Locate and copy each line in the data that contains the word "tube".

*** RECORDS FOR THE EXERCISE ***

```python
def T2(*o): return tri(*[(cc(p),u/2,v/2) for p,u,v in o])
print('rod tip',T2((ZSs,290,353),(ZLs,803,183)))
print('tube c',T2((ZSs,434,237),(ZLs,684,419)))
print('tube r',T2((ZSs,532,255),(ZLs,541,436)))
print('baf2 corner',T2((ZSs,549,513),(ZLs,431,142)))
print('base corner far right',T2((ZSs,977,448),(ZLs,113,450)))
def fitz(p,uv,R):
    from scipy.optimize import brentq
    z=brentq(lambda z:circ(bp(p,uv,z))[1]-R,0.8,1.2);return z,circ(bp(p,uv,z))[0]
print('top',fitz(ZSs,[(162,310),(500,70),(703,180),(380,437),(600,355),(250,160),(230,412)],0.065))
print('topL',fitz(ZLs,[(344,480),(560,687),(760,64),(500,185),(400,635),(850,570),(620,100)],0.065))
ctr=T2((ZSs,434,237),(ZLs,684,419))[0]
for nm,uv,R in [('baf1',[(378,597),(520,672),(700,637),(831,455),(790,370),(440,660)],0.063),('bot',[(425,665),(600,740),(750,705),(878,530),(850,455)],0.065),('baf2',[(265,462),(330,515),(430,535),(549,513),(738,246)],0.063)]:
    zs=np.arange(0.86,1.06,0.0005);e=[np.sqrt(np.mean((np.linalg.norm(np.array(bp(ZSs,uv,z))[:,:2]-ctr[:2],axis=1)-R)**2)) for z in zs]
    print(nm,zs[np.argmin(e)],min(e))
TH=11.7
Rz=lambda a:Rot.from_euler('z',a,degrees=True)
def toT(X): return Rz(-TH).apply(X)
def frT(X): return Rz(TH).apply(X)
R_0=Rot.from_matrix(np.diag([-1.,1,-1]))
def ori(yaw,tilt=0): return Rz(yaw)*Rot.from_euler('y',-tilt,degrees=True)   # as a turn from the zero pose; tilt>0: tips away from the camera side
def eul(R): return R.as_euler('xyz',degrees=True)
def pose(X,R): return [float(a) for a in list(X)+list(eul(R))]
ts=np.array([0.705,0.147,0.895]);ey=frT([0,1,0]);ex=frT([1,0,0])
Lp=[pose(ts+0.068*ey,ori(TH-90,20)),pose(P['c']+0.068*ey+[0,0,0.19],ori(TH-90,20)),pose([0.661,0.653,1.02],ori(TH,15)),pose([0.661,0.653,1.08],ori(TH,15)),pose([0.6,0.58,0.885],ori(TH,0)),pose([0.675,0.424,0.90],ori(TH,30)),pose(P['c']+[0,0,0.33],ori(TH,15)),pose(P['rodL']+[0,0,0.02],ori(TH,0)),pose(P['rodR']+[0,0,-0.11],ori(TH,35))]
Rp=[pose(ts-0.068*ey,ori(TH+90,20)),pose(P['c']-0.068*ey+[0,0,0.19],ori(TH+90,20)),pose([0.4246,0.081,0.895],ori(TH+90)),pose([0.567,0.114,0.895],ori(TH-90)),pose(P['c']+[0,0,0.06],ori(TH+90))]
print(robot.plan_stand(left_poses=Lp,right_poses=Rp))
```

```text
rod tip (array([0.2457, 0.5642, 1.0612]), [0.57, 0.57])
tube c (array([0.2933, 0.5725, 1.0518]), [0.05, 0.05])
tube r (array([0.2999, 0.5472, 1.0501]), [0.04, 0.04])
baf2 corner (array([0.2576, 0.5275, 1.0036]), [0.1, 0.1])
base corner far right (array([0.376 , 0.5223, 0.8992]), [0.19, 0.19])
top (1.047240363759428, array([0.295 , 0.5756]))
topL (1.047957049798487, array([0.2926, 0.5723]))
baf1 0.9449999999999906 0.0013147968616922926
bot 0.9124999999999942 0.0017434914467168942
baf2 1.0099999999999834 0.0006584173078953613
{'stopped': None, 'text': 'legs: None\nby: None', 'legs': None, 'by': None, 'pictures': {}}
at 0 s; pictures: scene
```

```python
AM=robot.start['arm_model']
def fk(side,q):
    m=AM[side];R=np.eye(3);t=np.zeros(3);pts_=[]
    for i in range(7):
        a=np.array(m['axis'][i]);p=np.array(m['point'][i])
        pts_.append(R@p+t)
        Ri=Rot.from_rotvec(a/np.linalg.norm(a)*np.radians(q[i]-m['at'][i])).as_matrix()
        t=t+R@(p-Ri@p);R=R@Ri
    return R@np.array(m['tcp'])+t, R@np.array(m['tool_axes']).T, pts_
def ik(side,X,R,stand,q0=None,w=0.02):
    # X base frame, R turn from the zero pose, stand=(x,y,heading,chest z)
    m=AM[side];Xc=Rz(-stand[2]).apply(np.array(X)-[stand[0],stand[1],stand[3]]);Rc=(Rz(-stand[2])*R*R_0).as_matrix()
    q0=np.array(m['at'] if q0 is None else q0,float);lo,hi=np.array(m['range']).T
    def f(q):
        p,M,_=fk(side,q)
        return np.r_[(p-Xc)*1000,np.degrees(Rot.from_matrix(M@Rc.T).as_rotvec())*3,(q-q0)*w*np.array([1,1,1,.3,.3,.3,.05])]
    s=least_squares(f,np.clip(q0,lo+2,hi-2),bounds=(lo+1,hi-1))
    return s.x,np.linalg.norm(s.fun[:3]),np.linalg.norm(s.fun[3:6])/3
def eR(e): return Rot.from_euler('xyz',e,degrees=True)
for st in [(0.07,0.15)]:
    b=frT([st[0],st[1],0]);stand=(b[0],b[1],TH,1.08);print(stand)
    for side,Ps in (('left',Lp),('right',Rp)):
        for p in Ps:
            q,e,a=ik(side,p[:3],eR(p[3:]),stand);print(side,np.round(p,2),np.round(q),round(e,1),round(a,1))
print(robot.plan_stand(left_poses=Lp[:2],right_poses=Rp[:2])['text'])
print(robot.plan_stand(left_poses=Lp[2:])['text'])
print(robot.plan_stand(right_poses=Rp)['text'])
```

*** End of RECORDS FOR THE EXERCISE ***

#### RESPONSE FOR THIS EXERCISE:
print('tube c',T2((ZSs,434,237),(ZLs,684,419)))
print('tube r',T2((ZSs,532,255),(ZLs,541,436)))
tube c (array([0.2933, 0.5725, 1.0518]), [0.05, 0.05])
tube r (array([0.2999, 0.5472, 1.0501]), [0.04, 0.04])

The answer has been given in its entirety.